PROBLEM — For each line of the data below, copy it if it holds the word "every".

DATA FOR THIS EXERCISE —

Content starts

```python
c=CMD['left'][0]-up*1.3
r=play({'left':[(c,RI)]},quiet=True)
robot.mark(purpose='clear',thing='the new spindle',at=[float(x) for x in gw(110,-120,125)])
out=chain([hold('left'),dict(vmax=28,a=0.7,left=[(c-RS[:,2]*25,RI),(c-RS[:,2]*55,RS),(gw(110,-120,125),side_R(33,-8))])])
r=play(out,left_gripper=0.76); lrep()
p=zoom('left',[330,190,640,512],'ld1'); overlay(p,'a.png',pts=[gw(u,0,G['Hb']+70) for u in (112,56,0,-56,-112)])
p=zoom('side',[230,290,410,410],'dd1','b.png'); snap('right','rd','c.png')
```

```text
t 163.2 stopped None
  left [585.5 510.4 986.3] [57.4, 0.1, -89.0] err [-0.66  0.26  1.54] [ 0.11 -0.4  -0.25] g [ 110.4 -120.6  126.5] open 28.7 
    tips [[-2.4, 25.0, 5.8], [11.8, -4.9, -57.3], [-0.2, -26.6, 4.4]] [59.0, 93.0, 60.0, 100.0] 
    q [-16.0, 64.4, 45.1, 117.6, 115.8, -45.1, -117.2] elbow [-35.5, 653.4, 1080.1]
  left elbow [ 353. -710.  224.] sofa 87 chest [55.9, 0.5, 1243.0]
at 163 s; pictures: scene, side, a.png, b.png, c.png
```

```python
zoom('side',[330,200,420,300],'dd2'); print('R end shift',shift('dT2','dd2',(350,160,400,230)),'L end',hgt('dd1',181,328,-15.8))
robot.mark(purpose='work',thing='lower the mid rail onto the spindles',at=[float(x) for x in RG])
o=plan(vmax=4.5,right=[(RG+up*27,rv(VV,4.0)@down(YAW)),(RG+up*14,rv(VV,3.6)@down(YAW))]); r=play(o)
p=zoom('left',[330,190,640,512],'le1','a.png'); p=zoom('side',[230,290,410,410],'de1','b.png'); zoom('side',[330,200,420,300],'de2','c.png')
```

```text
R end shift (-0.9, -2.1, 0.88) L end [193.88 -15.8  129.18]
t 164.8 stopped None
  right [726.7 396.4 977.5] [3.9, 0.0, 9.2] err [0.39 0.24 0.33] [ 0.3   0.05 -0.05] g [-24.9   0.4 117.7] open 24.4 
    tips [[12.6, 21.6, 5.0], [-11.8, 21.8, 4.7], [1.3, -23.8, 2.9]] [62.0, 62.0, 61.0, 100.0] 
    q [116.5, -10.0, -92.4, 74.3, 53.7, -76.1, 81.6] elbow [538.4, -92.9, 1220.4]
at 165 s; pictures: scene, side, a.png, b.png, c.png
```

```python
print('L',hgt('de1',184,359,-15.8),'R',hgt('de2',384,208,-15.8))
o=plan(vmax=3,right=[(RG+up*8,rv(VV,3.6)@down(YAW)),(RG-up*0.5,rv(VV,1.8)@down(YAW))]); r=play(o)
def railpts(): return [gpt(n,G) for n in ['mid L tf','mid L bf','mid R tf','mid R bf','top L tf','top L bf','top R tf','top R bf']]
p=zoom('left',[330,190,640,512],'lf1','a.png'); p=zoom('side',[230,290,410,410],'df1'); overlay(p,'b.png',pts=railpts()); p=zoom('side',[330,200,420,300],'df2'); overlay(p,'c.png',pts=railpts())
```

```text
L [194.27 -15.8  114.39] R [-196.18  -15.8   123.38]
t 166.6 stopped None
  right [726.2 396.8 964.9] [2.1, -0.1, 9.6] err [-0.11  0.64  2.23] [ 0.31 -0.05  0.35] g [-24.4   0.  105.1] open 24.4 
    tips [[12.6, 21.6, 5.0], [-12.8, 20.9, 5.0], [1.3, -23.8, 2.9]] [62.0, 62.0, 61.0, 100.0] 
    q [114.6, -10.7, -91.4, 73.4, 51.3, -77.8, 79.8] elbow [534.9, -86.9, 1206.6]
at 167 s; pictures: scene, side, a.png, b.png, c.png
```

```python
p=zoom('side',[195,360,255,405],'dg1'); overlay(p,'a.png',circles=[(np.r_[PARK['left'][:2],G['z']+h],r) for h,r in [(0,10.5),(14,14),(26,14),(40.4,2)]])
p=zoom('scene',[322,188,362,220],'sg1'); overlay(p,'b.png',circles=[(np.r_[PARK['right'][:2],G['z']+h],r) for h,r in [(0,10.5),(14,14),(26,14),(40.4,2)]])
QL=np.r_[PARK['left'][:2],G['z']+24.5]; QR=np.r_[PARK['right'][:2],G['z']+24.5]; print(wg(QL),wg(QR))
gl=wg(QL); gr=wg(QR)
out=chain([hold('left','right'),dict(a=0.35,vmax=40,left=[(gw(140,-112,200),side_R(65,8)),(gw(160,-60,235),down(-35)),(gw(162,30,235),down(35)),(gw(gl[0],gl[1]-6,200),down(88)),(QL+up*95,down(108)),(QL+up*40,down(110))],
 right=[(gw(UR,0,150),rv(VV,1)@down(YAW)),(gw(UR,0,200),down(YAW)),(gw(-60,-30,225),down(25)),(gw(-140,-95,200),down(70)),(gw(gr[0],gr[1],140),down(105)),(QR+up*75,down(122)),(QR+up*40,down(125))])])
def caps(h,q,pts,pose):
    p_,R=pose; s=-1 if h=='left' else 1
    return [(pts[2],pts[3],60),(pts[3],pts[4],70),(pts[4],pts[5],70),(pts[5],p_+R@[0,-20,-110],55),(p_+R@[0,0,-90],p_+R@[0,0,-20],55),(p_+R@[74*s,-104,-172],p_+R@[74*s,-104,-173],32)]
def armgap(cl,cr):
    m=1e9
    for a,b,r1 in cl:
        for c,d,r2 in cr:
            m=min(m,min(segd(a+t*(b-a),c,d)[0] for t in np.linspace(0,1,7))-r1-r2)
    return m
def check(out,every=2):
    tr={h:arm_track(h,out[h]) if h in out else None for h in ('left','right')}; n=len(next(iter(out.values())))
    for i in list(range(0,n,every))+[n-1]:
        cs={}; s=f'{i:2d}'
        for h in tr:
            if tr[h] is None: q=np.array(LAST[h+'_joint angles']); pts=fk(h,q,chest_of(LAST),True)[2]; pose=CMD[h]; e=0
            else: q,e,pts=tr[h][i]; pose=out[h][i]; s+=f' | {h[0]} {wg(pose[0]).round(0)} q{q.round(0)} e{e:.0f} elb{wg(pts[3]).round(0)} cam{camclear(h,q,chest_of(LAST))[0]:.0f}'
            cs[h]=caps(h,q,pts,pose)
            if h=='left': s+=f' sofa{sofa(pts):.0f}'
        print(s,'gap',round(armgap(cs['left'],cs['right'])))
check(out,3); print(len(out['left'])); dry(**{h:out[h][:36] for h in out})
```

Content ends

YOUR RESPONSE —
def check(out,every=2):
    for i in list(range(0,n,every))+[n-1]:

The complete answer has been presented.